Owners need to protect their stakes in their businesses, so this is a common opening in the market. Small business owners readily see the need to provide a source of cash to retain the business should the unexpected happen to a business partner. But few producers carry this concept to the next step; by failing to do so, they miss a golden opportunity for additional sales.

An effective solution to these problems is a buy-sell agreement. Buy-sell agreements fall into one of two categories: cross purchase or entity purchase.

In either case, at the death of a business partner, the remaining partners are left with a larger share of the business. While positive from the business continuation point of view, the final result of a buy-sell agreement may be a significant estate taxation problem for the surviving owner, whether the business started with two owners or 10.

If the buy-sell concept is played out to its final conclusion, the business’s entire value will appear in the estate of the last owner to die.

Let’s look at an example, a two-owner wholesale plumbing business.

When the business was incorporated as a C corporation 30 years ago, each owner invested $12,000. Through the years, each has invested another $25,000 of his own money, and they have reinvested most of the corporate earnings.

The business today is valued at $2.15 million, employs 39 people, and has an excellent reputation. Both owners have children. Owner One has three daughters, none of whom is active or interested in the business. Owner Two has two sons, one of whom is active in the business.

As the business grew, the owners entered into an entity purchase buy-sell agreement. They have kept the insurance coverage up to date so that the business insures each of them for $1.1 million. If either dies, the business will purchase his share and retire the stock, leaving the surviving owner as the company’s sole owner.

In this scenario, although some planning is needed, the first to die can avoid significant negative estate tax consequences.

The survivor, however, will not be so lucky.

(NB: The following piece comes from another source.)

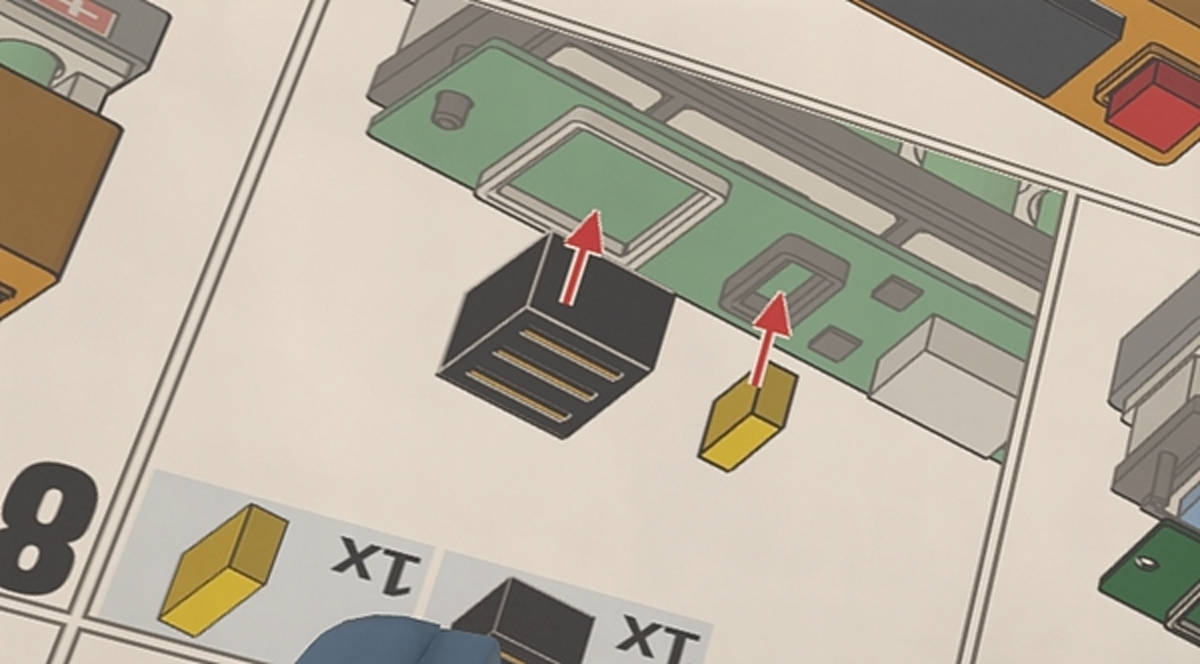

The survivor will own the entire business, making his gross estate at least $2.15 million, an amount that almost guarantees significant estate taxation.

How should each owner plan? If they plan only for their current shares of the business, one of them will be caught short. Both need to plan as if they will be the survivor, and this creates an opportunity for insurance sales. The statements the producer makes should move him toward a sale.

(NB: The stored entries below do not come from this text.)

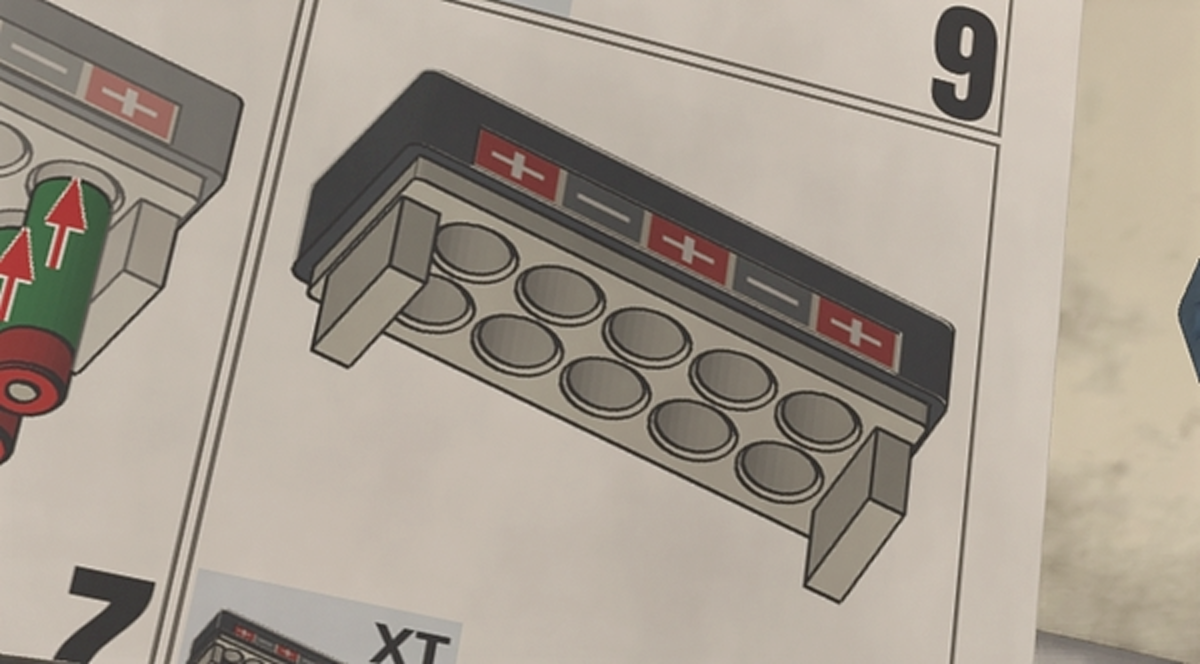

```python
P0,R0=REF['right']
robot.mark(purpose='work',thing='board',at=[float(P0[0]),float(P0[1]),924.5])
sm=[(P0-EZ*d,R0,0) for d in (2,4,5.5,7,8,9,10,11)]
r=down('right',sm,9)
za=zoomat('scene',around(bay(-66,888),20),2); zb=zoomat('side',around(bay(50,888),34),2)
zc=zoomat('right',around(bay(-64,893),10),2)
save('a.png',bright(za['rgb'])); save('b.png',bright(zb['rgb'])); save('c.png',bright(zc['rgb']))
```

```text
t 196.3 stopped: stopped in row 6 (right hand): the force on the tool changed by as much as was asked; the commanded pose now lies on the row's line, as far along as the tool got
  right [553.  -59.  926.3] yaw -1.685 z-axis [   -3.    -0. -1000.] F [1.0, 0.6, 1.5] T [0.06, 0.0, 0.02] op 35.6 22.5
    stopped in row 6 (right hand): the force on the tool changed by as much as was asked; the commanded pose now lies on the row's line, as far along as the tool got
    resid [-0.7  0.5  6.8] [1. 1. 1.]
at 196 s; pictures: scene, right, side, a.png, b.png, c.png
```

Producer: “Owner One and Owner Two, you’ve taken an important step in protecting yourselves, your families, and each other through this buy-sell agreement. It’s something that every business owner should do, and I’m glad I was part of helping you put it into place.

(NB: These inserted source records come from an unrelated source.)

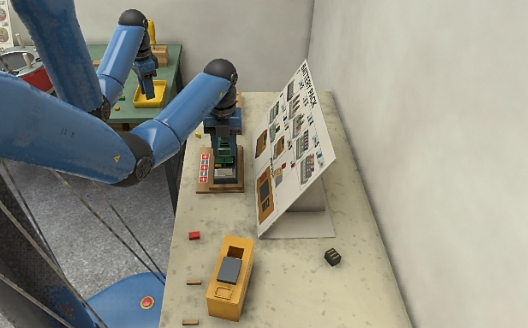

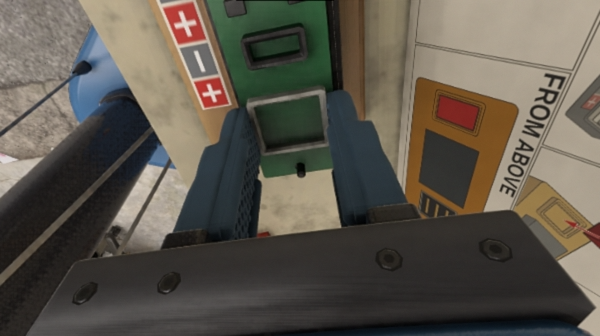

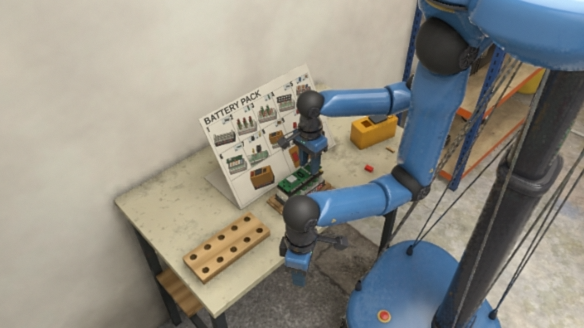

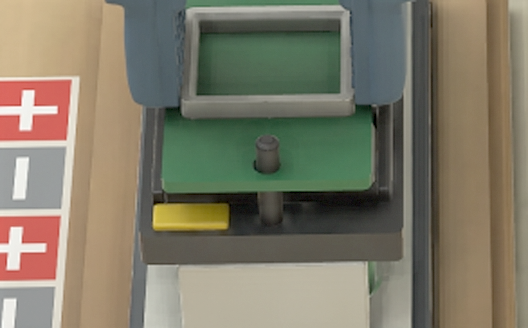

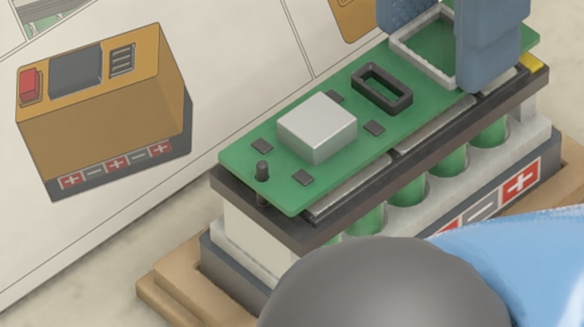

“There is one other thing that I should explore with each of you personally. That’s what will happen to the survivor’s estate. In fact, I should talk to both of you about your personal estate planning and what will happen if you are the survivor.”

As we have seen, both owners need to do some estate planning to make sure that no more than necessary is lost to estate taxation.

So what option does the survivor have?

He can sell the business, but this creates problems of its own. It will lead to capital gains tax on the $2.15 million gain in the business and will leave the balance in the survivor’s estate.

The capital gains tax problem would improve if their buy-sell agreement were a cross-purchase instead of an entity-purchase plan, but a significant amount of tax still would be due at the business’s sale. And selling the business does not solve the estate taxation problem; it simply switches one asset, the business, for another, cash. Either way, by selling or holding the business, the survivor of a buy-sell agreement will have the whole business’s value in his estate.

This is where the producer can explain what he means and then schedule a personal appointment with each owner.

Producer: “One of you ultimately will wind up with the full value of the business in your estate. We don’t know which one that will be. We do know that when the entire value of the business is in either of your estates, it will create an estate taxation problem. The unlimited marital deduction may defer the taxation, but there ultimately will be a problem unless you do some planning.